Reviewers asked for clearer engineering solutions rather than descriptions of how runoff will move off site. They recommended that the town require IWS to provide either a treatment plan, a containment/holding system sized for a major runoff or firefighting event, or evidence that a licensed contractor and a receiving treatment plant are in place for all off-site leachate removals. The DEIS notes the facility removed about 78,600 gallons of leachate for off-site disposal in 2024; reviewers said they could not find a specific, named receiving plant in the materials.
The committee also raised land-use compliance concerns. Reviewers reported that IWS acknowledged using leased adjacent acreage beyond its permitted footprint to stage trucks and stored material. Members said town code limits the amount of land in the town that may be used for solid waste purposes, and that storage of loaded municipal solid waste (MSW) vehicles on leased properties without explicit town approval could violate local rules. The DEIS and accompanying materials indicate trucks are sometimes staged on neighboring parcels; reviewers pressed the town to confirm whether those leased areas are allowable under local permits and whether the site is properly fenced as required by state and local codes.
Traffic and vehicle operations were another area of concern. The DEIS lists an average of 142 truck movements per day (113 inbound, 29 outbound). Reviewers said tire- and truck-wash protocols, loading-area controls and pavement cleaning should be clarified and, where appropriate, incorporated into permit conditions so that contaminated water from equipment or truck washing is routed to the facility's leachate collection system rather than leaving the property.
The planning reviewers framed their role narrowly: their recommendation to the town board was whether the DEIS is complete for public review, not whether the project should be approved. Several members said the DEIS may be "complete" in the sense that the company attempted to answer the prior comments, while the substance and adequacy of those answers would be tested during the public comment and subsequent review phases. The committee suggested the town enlist subject-matter experts (soil remediation, geotechnical, and wastewater treatment) to vet sampling methods, analytical results and leachate disposal plans before the town board acts.
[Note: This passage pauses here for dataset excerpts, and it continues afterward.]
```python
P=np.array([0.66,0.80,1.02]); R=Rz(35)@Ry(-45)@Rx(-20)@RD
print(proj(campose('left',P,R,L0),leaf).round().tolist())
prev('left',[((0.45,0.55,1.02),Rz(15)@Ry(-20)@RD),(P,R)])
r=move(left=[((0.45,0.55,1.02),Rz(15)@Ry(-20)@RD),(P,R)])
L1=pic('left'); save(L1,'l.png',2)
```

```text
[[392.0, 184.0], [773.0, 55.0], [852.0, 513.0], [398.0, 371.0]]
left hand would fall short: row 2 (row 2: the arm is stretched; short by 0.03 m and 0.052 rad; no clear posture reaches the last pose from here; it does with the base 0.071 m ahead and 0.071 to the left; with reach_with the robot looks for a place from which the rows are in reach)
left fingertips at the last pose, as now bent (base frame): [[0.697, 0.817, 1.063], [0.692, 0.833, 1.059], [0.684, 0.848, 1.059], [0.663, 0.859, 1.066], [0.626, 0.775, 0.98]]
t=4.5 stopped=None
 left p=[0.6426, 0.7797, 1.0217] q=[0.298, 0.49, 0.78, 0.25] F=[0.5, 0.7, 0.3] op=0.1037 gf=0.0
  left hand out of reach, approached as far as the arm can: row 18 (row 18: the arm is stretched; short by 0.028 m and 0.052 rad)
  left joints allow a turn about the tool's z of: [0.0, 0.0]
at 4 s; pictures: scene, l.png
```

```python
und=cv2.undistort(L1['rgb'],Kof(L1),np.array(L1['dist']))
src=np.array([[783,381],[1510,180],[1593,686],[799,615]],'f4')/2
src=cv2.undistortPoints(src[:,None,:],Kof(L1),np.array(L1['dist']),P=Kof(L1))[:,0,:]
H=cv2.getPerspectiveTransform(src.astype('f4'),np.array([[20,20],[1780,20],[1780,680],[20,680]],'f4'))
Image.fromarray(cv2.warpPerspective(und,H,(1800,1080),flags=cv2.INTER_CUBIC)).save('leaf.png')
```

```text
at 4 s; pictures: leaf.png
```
Next steps the committee identified include asking IWS to: name the licensed facility that will accept leachate; provide engineering plans or a contingency design to contain and treat large volumes of runoff or firefighting water; document any off-site leased areas used for waste storage or truck staging and show legal authorization for those uses; and confirm fencing or other site security that local and state codes require.
The planning reviewers did not take a formal vote at the meeting; instead they planned to forward their completeness recommendation and any technical questions to the town board for the board's upcoming agenda and public hearing process.